BRAF and KRAS mutations in tubular apocrine adenoma and papillary eccrine adenoma of the skin.

Tubular apocrine adenoma (TAA) and papillary eccrine adenoma (PEA) are benign sweat gland tumors. Their names imply that they exhibit apocrine and eccrine differentiation, respectively. However, morphologically they are very similar and are often indistinguishable. The molecular pathogenesis of either tumor is poorly understood at present.
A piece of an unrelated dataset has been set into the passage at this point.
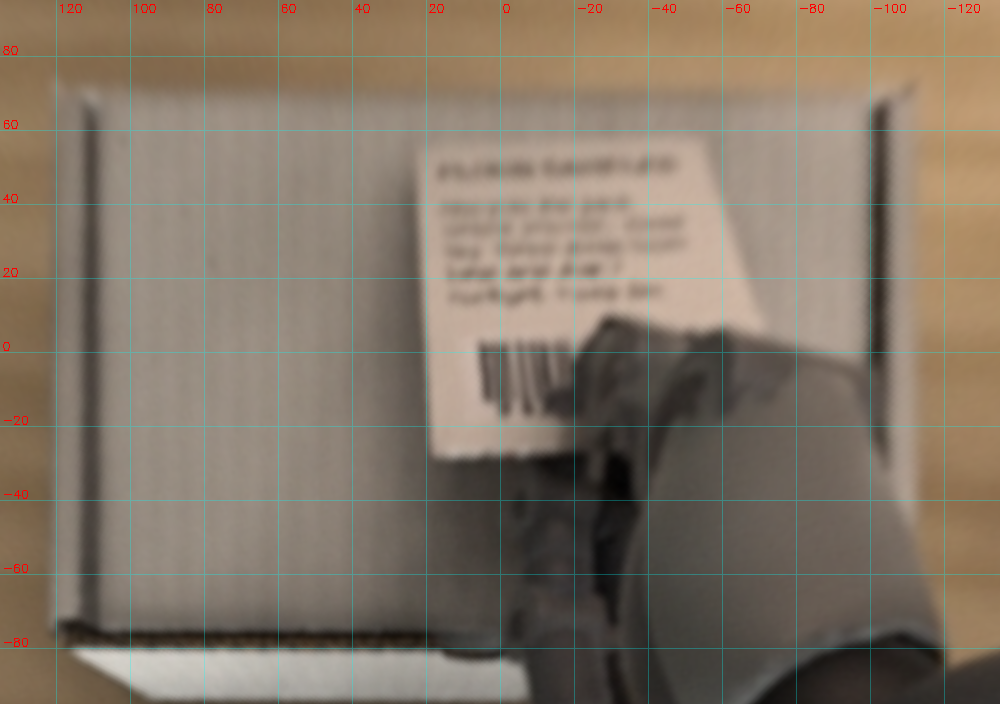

On the basis of an index case of nipple adenoma that was morphologically reminiscent of cutaneous TAA/PEA and harbored a BRAFV600E mutation, we investigated whether a similar genetic change is also present in TAA/PEA. BRAF, RAS, and PIK3CA mutation analyses, and BRAFV600E-specific immunohistochemistry were performed for 24 TAAs/PEAs, 10 eccrine poromas, 7 apocrine cystadenomas, 2 TAA-like adenomas associated with nevus sebaceus, and one apocrine adenoma probably arising in anogenital mammary-like glands (AGMLGs). The results demonstrated that BRAFV600E mutations were present in TAAs (9/15, 60%) and PEAs (7/9, 78%), but not in other neoplasms. Two additional TAAs harbored KRASG12D mutations. In addition, a KRASG12C mutation was identified in one nevus sebaceus-associated TAA-like adenoma. The speculated AGMLG-related apocrine adenoma had a PIK3CAH1047R mutation. We concluded that activating BRAF and KRAS mutations were commonly present in TAAs/PEAs, indicating that in addition to a morphological resemblance, they are closely related genetically. Therefore, they could be considered to be united as a single entity. By contrast, the apocrine adenoma probably arising in AGMLG harbored a PIK3CA mutation, which is also commonly present in hidradenoma papilliferum. Further studies are necessary to determine whether the pathogenesis of AGMLG-related tumors is similar to breast tumors.